Panorama

Impfkampagne gestartet Taliban entsagen dem Polio-Mythos

Ein Junge erhält in Kabul seine Polio-Impfung.

Ein Junge erhält in Kabul seine Polio-Impfung.

(Foto: picture alliance / Xinhua News Agency)

In Afghanistan ist Kinderlähmung noch weit verbreitet. Impfkampagnen scheiterten bisher oft an den Taliban, welche Ammenmärchen über Nebenwirkungen der Impfung verbreiteten. Nach der Machtübernahme scheinen die Taliban ihre Einstellung zur Impfung verändert zu haben.

Während in westlichen Ländern Fälle von Kinderlähmung seit Jahrzehnten nur noch vereinzelt vorkommen, ist das Virus vor allem in Afghanistan und Pakistan noch weit verbreitet. In Afghanistan scheiterten Polio-Impfkampagnen bisher auch an Ammenmärchen der Taliban, welche diese in den von ihnen kontrollierten Gebieten verbreiteten. Mit ihrer Machtübernahme in Afghanistan scheint es bei ihnen zu einem Paradigmenwechsel gekommen zu sein.

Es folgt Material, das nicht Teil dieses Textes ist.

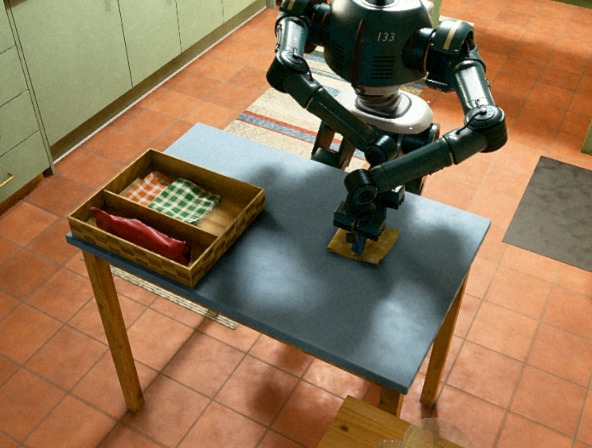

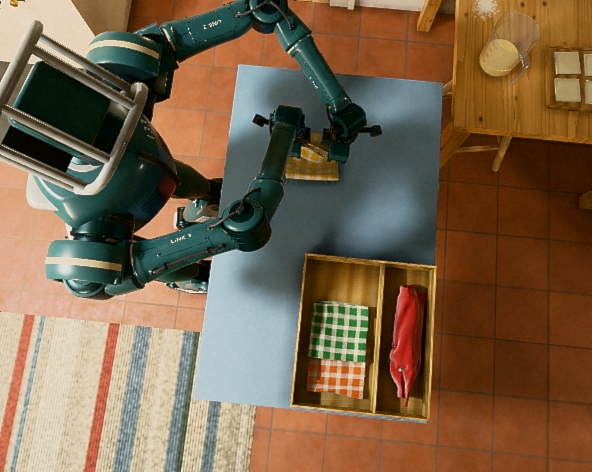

Denn seit Montag läuft eine Impfkampagne gegen Kinderlähmung, welche landesweit die ganz jungen Bürgerinnen und Bürger erreichen soll. Es ist die erste Impfkampagne seit Machtübernahme der Taliban. Ziel der Weltgesundheitsorganisation (WHO) und des UN-Kinderhilfswerks Unicef ist es, rund zehn Millionen ungeimpfte Kinder unter fünf Jahren zu erreichen, wie der Projektleiter Gula Khan Ayub sagte. Diesmal hoffen die Organisatoren der Impfkampagne, auch bisher nicht zugängliche Landesteile zu erreichen. "Es ist immer noch schwierig, aber wir sind hoffnungsvoll", sagte Ayub. Die Polio-Kampagne habe "diesmal die volle Unterstützung der Taliban-Führung". Weibliche Teammitglieder hätten dabei die Erlaubnis, gemeinsam mit ihren männlichen Kollegen zu arbeiten.

Trotzdem konnte die Impfkampagne zum Start nicht wie geplant in allen Provinzen ablaufen. Aber offenbar nicht aus einer grundsätzlichen ablehnenden Haltung der Taliban heraus, sondern wegen Sicherheitsbedenken. Nach Angaben eines Vertreters des Gesundheitsministeriums, der nicht namentlich genannt werden wollte, haben die Taliban Sicherheitsbedenken in 19 Provinzen, weil es in der Vergangenheit dort zu tödlichen Angriffen auf Impfteams gekommen sei. In diesen Provinzen sollen die Impfteams nun nicht von Haus zu Haus gehen. Der Polio-Koordinator des Gesundheitsministeriums, Naik Wali Schah Momin, kündigte an, dass der Impfstoff gegen Kinderlähmung dort ab kommenden Montag in Moscheen verteilt werden solle.

Unfruchtbarkeits-Mythos als Angstmacher

Geimpft werden sollen bei der nun gestarteten Impfkampagne insbesondere auch rund vier Millionen Kinder in Gebieten, zu denen Impfteams bisher kein Zutritt gewährt wurde. Vor ihrer Machtübernahme hatten die Taliban unter den Bewohnern der von ihnen kontrollierten Gebiete unter anderem die Verschwörungstheorie verbreitet, bei der Polio-Impfung handele es sich um eine Verschwörung des Westens, um muslimische Kinder unfruchtbar zu machen.

Afghanistan und das benachbarte Pakistan sind die einzigen Länder weltweit, in denen die Kinderlähmung noch verbreitet ist. Kinderlähmung wird durch das Poliovirus ausgelöst. Es wird vorwiegend durch Schmierinfektionen übertragen und kann bleibende Lähmungen der Arme oder Beine verursachen oder sogar zu einer tödlichen Lähmung der Atemmuskulatur führen. Die Krankheit war in aller Welt verbreitet, bis in den 50er Jahren ein Impfstoff entwickelt wurde.